こうした鈴木コーヒーの在り方を端的に表している体制の一つが、「プロジェクト」だ。これは、部門を横断したチーム体制で、その中でのリーダーシップは役職や経験にとらわれない。取り組む内容は、新商品の企画から健康経営といった社内制度まで様々。そして、その個々の会議には必ず決裁権を持つ佐藤社長が参加する。従業員たちの小さな意見も拾い上げ、決まった時にはすぐに動き出せる仕組みだ。
人にしかできないことの最大化
スピードを実現するうえでの効率化は欠かせない。鈴木コーヒーには2,000件を超える取引先があるが、DXにより受発注はできる限り自動化(参考:新潟市「市内企業のDX事例」)。関わる従業員は2、3人と極めて少ない。また一方で、「残業には美学がない」と佐藤社長。本社は基本的に18時45分までに完全退勤するが、外食産業と関わる会社では異例の早さと言っていい。
「弊社のDXや効率化は、つまり人にしかできないことの最大化と定義している。できるだけ、楽しい企画ばかり考えていきたいでしょ」と佐藤社長は笑う。「『work–life balance』とよく言うけど、違う。生きるためには働かなきゃいけない。人生と仕事はイコール。要は『work as life』。だからこそ、仕事はなるべく楽しくしていきたい」(同)。
感染症禍を経て
2020年、新型コロナウイルス感染症禍の際にも取り掛かりは早かった。「感染症禍になった瞬間、従業員から何十というアイデアを募り、翌月には実行していった。失敗した取り組みも多かったが、新型コロナ禍が収束した今になって活きてきたものも多い」(佐藤社長)。2020年、飲食業界への向かい風により鈴木コーヒーも赤字を喫したが、翌2021年には黒字転換、以降は仕掛けの奏功に顧客が回帰したことが重なり、今期は感染症禍前比で117%の売上を記録する。
牽引した取り組みの一つは、スーパーなど小売関係への進出だ。鈴木コーヒーでは元々外食・業務用が主であり、展開にノウハウも少なかったことから、直営店や百貨店などを除いて一般消費者向けの販売はしてこなかった。しかし、感染症禍で外食の需要が激減する中、新たな販売チャネルを開拓。現在では県内大手のスーパーなどに出品するまでに至った。
また当時、感染症禍に大打撃を受けた古町芸妓や長岡花火とコラボ。売上の一部を寄附する商品を展開した。こうしたフットワークの軽さにも、同社のスピード感が光る。また、同じく感染症禍で窮地に立たされたエッセンシャルワーカーへは自社のコーヒーを贈呈した。こうした取り組みの中で、佐藤社長の中で意識変化があったという。
「コーヒーの先にある感動」というパーパス
「たった一杯のコーヒーで誰かの人生を変えられる。コーヒーにはそれだけの力がある。そう気がついた時、目指すべき道が鮮明になった」60周年で設定したメッセージにも通じる言葉を、佐藤社長は改めて口にする。「コーヒーそのものじゃない。コーヒーの先にある感動を目指す」。
鈴木コーヒーでは2023年7月、新潟市北区に社会福祉法人と協業した焙煎工場兼カフェを開業。障がいを持つ人々が正当な利益を得てながらやりがいを感じ、また交流できる空間を標榜する。さらに2024年5月には、長岡市に聴覚障がい者と協業したカフェを開業する予定だ。

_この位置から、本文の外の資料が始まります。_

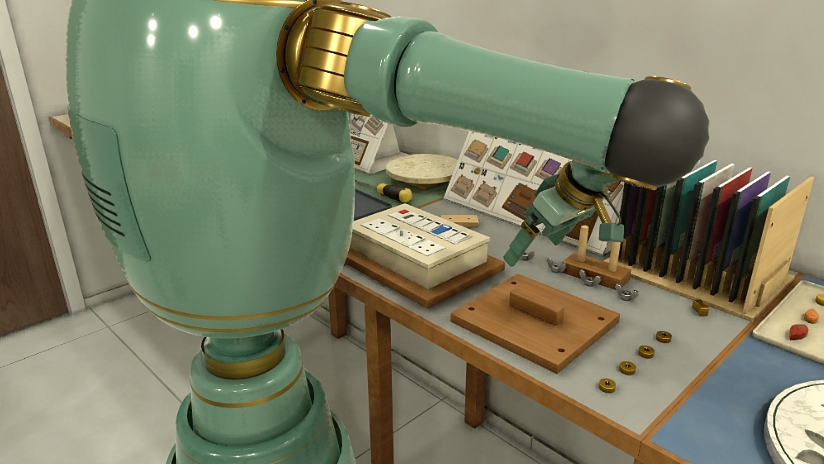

佐藤社長は感染症禍の時期を振り返る「損得で考えていたら何もできなかった。自分たちに何ができるのかを考え積極攻勢をかけて、その結果生まれたビジネスもある。やはり、世のため人のためになるかどうか。そうしたことを考える会社は、どんな苦しくても返り咲ける」。

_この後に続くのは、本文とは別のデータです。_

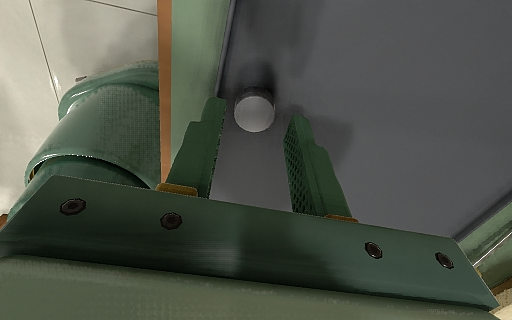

その意識を従業員とも共有する。だが、「パーパスに沿っていれば何をやってもいい」と従業員たちの背中を押す言葉は常に変わらない。自己実現できる環境だからこそ従業員は自発的に提案し、会社が常にアップデートされていく。今後、新たに定まったパーパスがこの好循環を加速させていくだろう。